Il Gaber arrabbiato ma fatto tacere: “Io se fossi Dio”

GiorgioGaber

Mario Bonanno
Io se fossi Dio-L’apocalisse secondo Gaber
Casa editrice Stampa alternativa-Nuovi equilibri

Io se fossi Dio è un disco fantasma, pubblicato all’alba degli Ottanta e mai più ristampato nella sua forma originale. Non è un caso: Io se fossi Dio è il disco più enfio, scomodo, irriverente, coraggioso, virulento, sincero, che Giorgio Gaber abbia mai prodotto. Il disco di cui nessuno ha mai parlato -e parla- volentieri. Perché negli anni bubble gum della Milano da bere, del craxismo imperante, dell’Italia che andava a puttane, fuori e dentro metafora, Io se fossi Dio è stato l’lp (ancorchè anomalo, mini 33?, maxi 45?) che nessuno voleva. Non lo voleva la casa discografica che ha finito, difatti, col tirarsi indietro. Non lo volevano i giornalisti di Palazzo, e nemmeno i partiti politici, mossi dallo sdegno per la lesa maestà del martire Aldo Moro. Meno che mai lo volevano stampa e televisioni, già genuflesse al benpensantismo di facciata e all’euforia di dovere. A trent’anni (e passa) dall’uscita della canzone e a dieci dalla morte di Gaber, questo libro rompe il silenzio, commentandola strofa per strofa, intersecandone la storia ufficiale e i retroscena. Con il supporto di diverse fonti dell’epoca e le interviste inedite a Sergio Farina e Sandro Luporini.
Mario Bonanno (Catania, 1964) scrive articoli e libri sui cantautori italiani. Per Stampa Alternativa ha pubblicato Che mi dici di Stefano Rosso? Fenomenologia di un cantautore rimosso e Rosso è il colore dell’amore. Intorno alle canzoni di Pierangelo Bertoli.


INTERVISTA A MARIO BONANNO, GIOVEDI’ 1 AGOSTO 2013 (a cura di Luca Balduzzi)

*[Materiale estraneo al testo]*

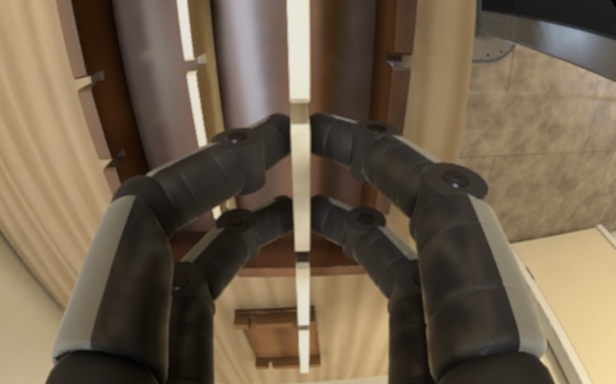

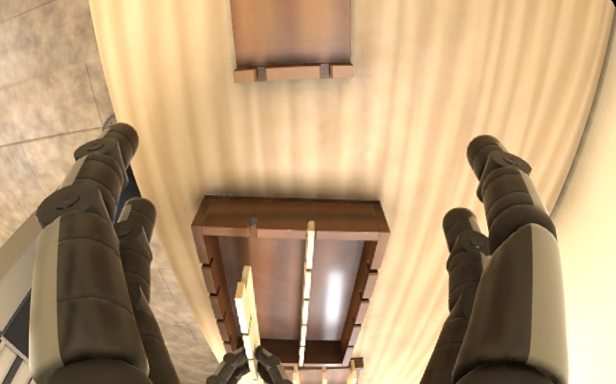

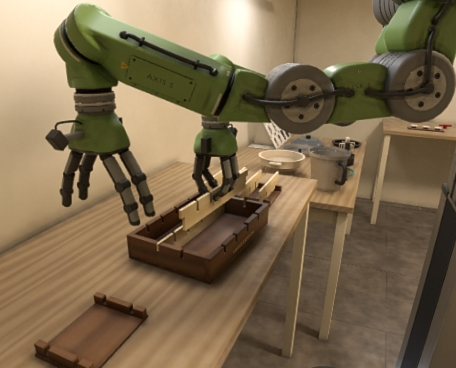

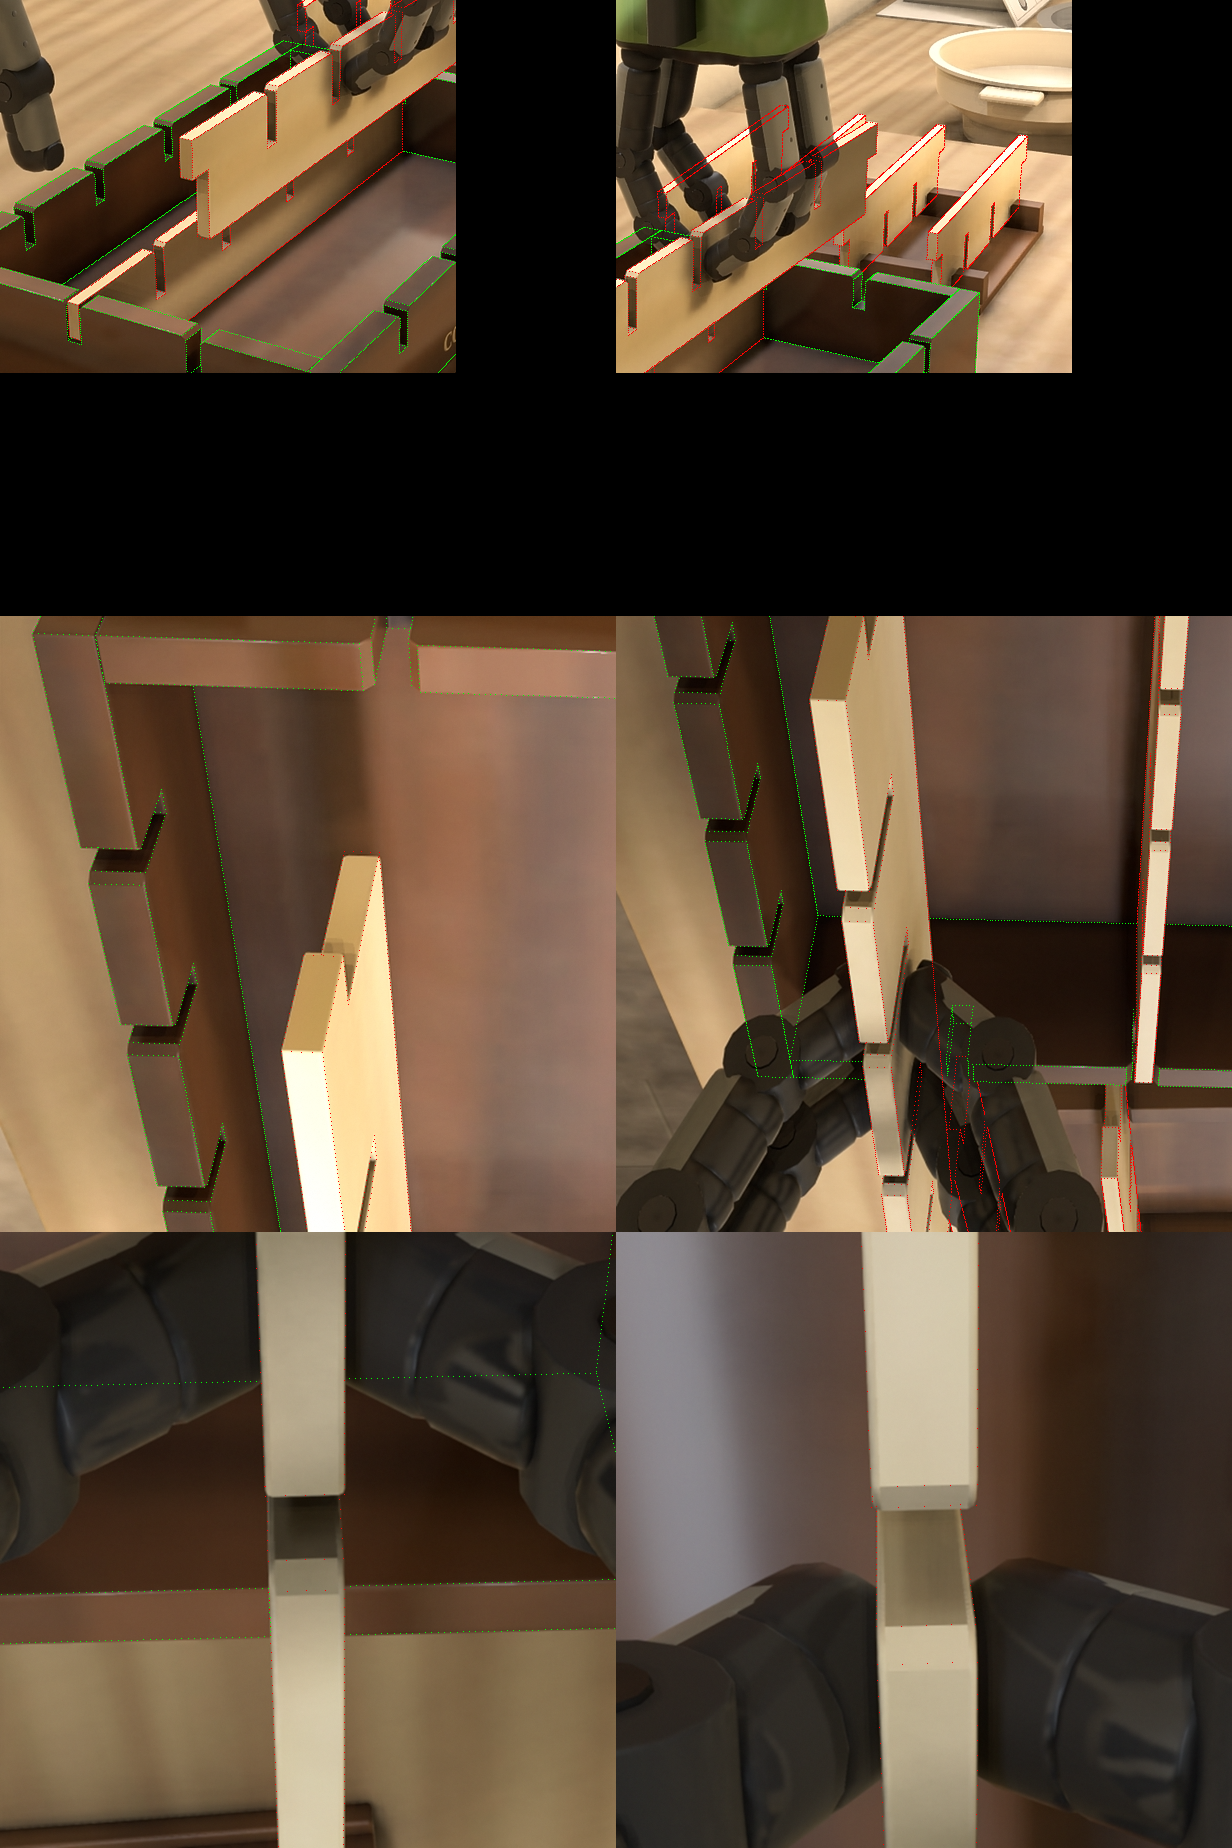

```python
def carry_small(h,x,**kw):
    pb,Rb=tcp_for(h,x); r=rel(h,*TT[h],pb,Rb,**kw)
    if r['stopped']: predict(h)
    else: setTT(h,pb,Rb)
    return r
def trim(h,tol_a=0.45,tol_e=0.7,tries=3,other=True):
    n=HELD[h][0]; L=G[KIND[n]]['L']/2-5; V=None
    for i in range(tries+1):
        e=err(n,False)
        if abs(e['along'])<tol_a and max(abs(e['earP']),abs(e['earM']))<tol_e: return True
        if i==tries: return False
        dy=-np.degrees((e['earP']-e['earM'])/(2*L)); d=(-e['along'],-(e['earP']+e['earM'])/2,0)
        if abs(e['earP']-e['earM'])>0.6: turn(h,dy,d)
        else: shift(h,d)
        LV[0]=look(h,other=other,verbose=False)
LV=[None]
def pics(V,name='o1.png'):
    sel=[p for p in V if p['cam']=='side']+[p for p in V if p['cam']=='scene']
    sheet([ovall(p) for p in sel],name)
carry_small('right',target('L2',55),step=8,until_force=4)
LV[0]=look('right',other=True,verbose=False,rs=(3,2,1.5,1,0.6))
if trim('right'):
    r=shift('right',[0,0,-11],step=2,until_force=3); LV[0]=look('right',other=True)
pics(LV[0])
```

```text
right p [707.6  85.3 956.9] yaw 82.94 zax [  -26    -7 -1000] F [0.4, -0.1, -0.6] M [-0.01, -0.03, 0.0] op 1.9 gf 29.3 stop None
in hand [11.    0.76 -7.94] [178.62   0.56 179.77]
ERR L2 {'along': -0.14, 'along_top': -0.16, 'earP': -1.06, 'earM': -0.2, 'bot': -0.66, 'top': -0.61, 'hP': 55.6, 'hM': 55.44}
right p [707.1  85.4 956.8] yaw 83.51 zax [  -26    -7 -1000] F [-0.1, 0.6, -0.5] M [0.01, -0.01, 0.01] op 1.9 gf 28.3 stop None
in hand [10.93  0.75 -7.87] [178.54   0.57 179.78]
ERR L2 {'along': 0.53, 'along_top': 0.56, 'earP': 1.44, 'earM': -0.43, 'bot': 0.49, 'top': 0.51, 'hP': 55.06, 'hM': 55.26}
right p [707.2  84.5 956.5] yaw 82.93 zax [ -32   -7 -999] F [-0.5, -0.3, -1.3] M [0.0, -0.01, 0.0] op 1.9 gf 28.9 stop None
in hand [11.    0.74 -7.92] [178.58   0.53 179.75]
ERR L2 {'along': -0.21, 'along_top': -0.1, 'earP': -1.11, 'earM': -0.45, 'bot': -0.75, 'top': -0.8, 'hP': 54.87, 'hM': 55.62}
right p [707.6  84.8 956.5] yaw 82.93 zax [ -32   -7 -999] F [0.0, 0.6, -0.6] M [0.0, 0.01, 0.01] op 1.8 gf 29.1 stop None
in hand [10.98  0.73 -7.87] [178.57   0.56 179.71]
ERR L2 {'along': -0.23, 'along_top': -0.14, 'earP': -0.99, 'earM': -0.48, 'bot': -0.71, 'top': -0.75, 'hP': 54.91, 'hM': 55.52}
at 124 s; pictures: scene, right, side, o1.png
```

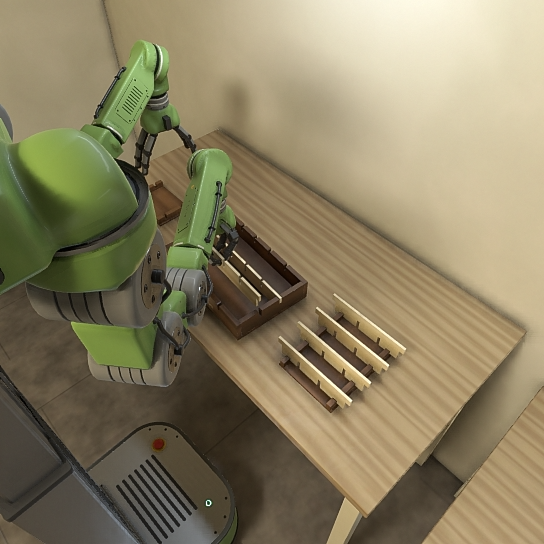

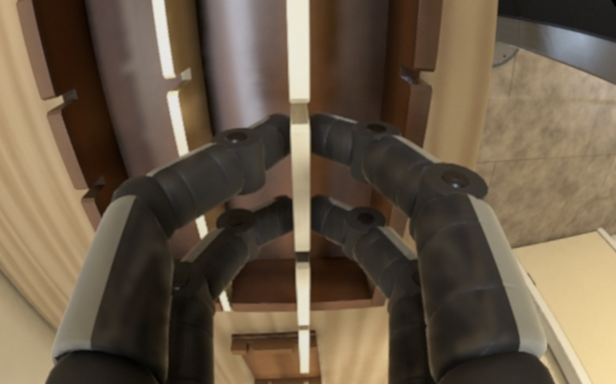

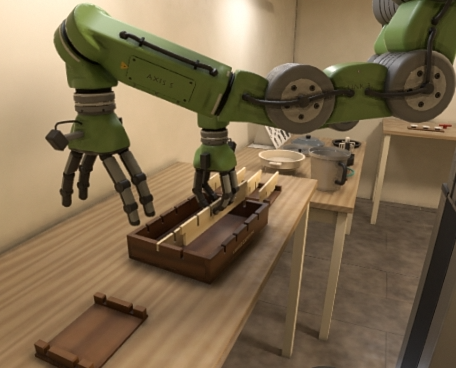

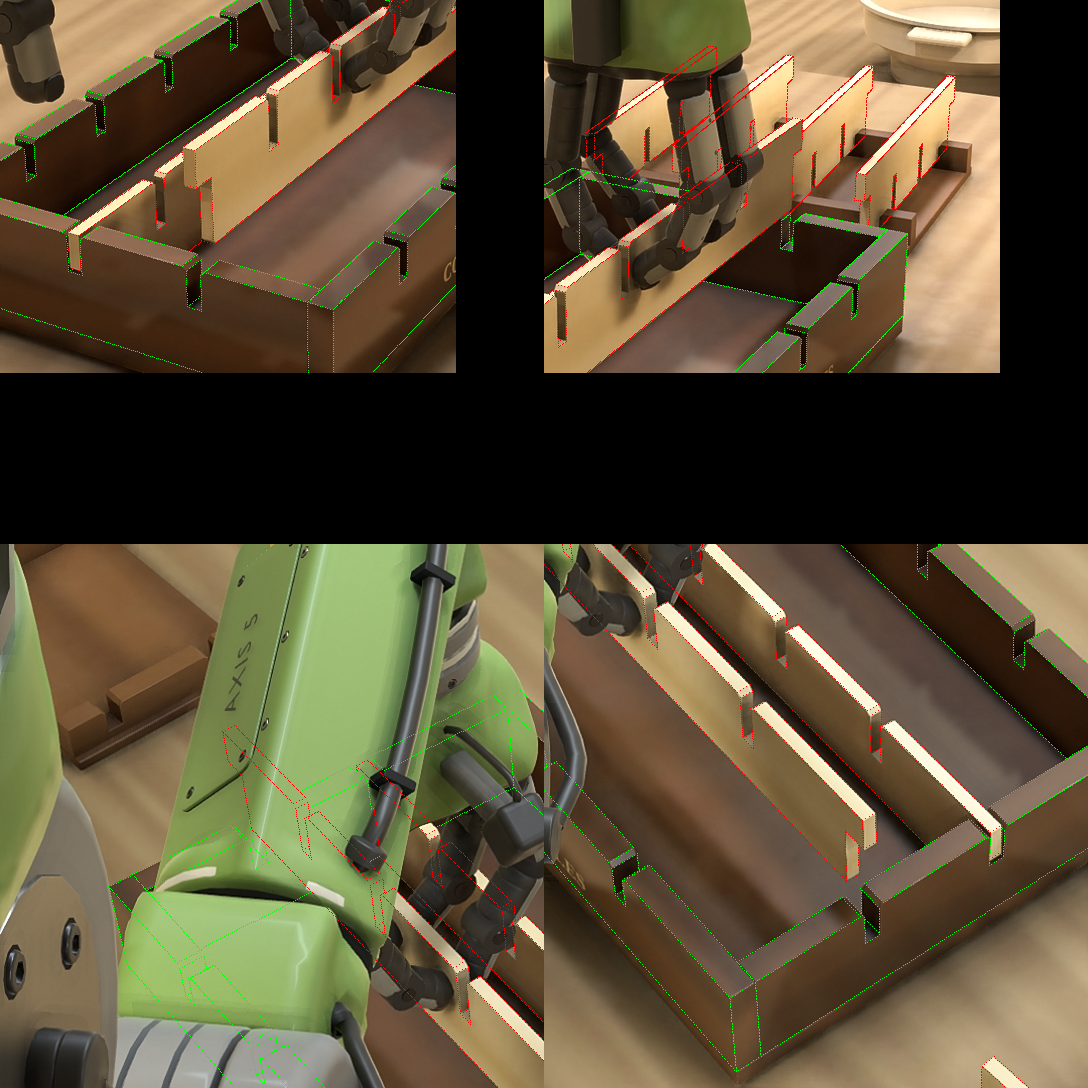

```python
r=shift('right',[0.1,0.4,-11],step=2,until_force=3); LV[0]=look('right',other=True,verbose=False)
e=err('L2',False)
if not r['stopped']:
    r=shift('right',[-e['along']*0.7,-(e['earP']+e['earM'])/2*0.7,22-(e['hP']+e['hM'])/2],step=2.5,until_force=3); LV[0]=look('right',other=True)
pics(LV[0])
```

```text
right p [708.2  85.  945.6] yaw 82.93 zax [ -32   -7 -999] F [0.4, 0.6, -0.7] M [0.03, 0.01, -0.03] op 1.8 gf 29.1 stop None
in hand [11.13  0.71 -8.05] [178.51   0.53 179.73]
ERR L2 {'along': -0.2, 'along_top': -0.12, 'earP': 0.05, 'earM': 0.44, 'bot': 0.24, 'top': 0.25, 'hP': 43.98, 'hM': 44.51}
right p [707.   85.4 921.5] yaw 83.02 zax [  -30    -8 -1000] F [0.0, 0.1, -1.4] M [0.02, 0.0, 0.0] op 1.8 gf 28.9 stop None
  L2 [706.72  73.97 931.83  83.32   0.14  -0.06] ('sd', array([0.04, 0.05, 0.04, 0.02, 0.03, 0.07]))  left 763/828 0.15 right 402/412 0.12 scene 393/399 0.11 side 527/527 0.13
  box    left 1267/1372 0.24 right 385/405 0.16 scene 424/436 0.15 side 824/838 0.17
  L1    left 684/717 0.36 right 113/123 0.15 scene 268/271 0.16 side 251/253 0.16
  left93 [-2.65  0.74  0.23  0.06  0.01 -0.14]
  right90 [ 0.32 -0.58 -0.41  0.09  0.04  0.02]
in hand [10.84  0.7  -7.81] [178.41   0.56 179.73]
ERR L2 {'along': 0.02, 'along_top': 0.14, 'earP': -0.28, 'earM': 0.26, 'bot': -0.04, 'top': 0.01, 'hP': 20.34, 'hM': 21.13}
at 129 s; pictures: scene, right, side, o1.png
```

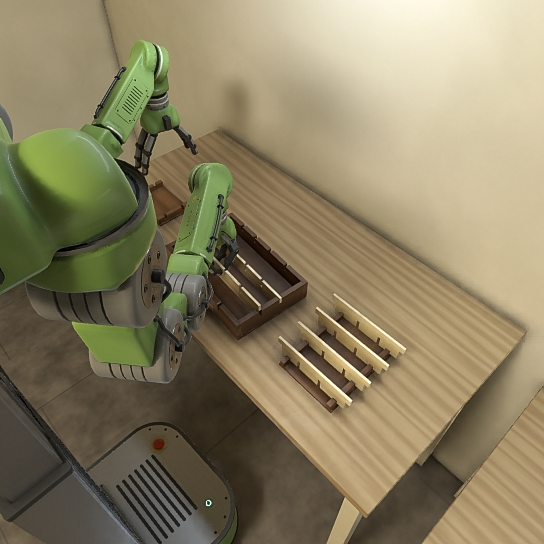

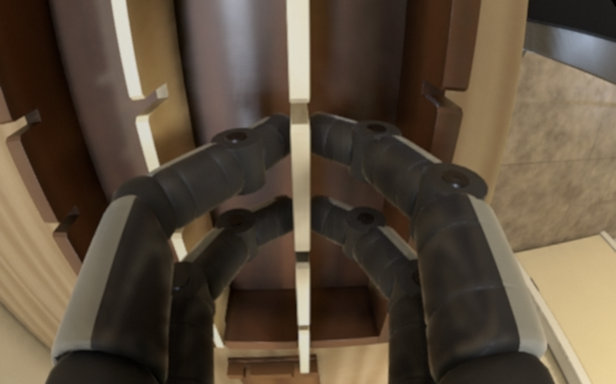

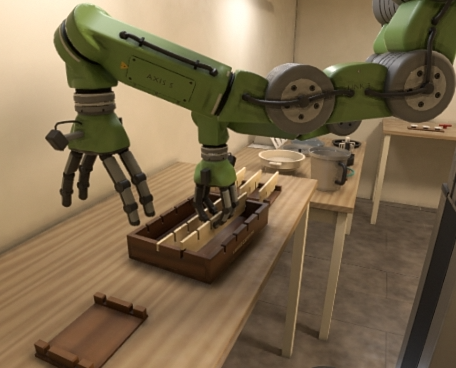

In che periodo della storia del nostro paese e della carriera di Giorgio Gaber arriva il disco Io se fossi Dio?
Io se fossi Dio viene editata, come parto spurio della discografia gaber-luporiniana (è una ballata anomala, violenta, interminabile, che nessuno voleva) all’alba degli Ottanta, quando l’inizio della fine è appena cominciato. Quando estenuati dall’impegno politico dei Settanta, infiacchiti dai pensieri di Mao e Marcuse, si transita in gruppo alle amenità di stampo Drive in, e il dilemma sociale della tribù che balla diventa: meglio Spandau o Duran? Si è appena inaugurata, insomma, l’era delle tv commerciali, del rampantismo, della moda-glamour, dell’individualismo sfrenato, del divertimento idiota e fine a se stesso. Io se fossi Dio costituisce l’esatto contraltare a tutto questo. E’ il piano ravvicinato su ciò che, all’epoca, nessuno vuole, osa o riesce a vedere: una Nazione in tiro ma soltanto per facciata, nella sostanza idiota, farisaica, incattivita. E una società civile ancora più schifosa di quella stessa Nazione, altro che i vaneggiamenti apologetici sull’Italia e gli italiani alla Cutugno o alla Balsamo-Reitano. Il riferimento all’apocalisse nel sottotitolo del mio libro non è lì per caso: Io se fossi Dio è un rigurgito impazzito di teatro-canzone, l’acme dell’anamnesi gaberiana sul collasso dell’individuo e della civiltà. Una ballata nera, fuori orario e fuori dal coro: la canzone più anomala, impavida, cattiva, lunga, scomoda, violenta, sincera, lucida, ulcerosa, riuscita, che la storia musicale ricordi (ammesso che ricordi ancora qualcosa).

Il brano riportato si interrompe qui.